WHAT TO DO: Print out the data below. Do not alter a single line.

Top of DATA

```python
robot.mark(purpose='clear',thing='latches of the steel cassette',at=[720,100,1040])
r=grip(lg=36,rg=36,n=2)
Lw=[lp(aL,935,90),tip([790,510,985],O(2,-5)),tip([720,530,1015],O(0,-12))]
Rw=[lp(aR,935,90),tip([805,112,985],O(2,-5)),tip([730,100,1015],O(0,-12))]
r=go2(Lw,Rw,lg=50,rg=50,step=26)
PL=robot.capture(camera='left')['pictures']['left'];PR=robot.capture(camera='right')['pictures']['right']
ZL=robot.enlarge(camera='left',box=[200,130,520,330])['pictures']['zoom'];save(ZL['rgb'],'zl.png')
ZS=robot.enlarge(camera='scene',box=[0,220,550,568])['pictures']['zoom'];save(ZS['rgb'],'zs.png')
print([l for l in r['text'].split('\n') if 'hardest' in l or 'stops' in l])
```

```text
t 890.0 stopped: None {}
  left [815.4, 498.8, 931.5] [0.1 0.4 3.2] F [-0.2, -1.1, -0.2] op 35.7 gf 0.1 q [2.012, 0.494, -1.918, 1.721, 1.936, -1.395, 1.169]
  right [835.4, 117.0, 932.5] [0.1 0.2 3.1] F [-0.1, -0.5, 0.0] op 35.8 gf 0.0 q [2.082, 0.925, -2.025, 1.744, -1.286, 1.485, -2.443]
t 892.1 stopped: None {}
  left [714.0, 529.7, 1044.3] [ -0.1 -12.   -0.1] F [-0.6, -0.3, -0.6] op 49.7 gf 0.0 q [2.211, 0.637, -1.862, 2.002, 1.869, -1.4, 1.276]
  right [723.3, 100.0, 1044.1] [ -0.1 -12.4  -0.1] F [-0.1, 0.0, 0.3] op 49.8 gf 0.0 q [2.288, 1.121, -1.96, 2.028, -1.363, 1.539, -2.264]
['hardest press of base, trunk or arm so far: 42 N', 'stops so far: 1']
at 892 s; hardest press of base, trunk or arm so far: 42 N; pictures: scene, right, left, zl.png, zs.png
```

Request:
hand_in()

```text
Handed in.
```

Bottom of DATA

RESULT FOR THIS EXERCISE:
```python
robot.mark(purpose='clear',thing='latches of the steel cassette',at=[720,100,1040])
r=grip(lg=36,rg=36,n=2)
Lw=[lp(aL,935,90),tip([790,510,985],O(2,-5)),tip([720,530,1015],O(0,-12))]
Rw=[lp(aR,935,90),tip([805,112,985],O(2,-5)),tip([730,100,1015],O(0,-12))]
r=go2(Lw,Rw,lg=50,rg=50,step=26)
PL=robot.capture(camera='left')['pictures']['left'];PR=robot.capture(camera='right')['pictures']['right']
ZL=robot.enlarge(camera='left',box=[200,130,520,330])['pictures']['zoom'];save(ZL['rgb'],'zl.png')
ZS=robot.enlarge(camera='scene',box=[0,220,550,568])['pictures']['zoom'];save(ZS['rgb'],'zs.png')
print([l for l in r['text'].split('\n') if 'hardest' in l or 'stops' in l])
```

```text
t 890.0 stopped: None {}
  left [815.4, 498.8, 931.5] [0.1 0.4 3.2] F [-0.2, -1.1, -0.2] op 35.7 gf 0.1 q [2.012, 0.494, -1.918, 1.721, 1.936, -1.395, 1.169]
  right [835.4, 117.0, 932.5] [0.1 0.2 3.1] F [-0.1, -0.5, 0.0] op 35.8 gf 0.0 q [2.082, 0.925, -2.025, 1.744, -1.286, 1.485, -2.443]
t 892.1 stopped: None {}
  left [714.0, 529.7, 1044.3] [ -0.1 -12.   -0.1] F [-0.6, -0.3, -0.6] op 49.7 gf 0.0 q [2.211, 0.637, -1.862, 2.002, 1.869, -1.4, 1.276]
  right [723.3, 100.0, 1044.1] [ -0.1 -12.4  -0.1] F [-0.1, 0.0, 0.3] op 49.8 gf 0.0 q [2.288, 1.121, -1.96, 2.028, -1.363, 1.539, -2.264]
['hardest press of base, trunk or arm so far: 42 N', 'stops so far: 1']
at 892 s; hardest press of base, trunk or arm so far: 42 N; pictures: scene, right, left, zl.png, zs.png
```

Request:
hand_in()

```text
Handed in.
```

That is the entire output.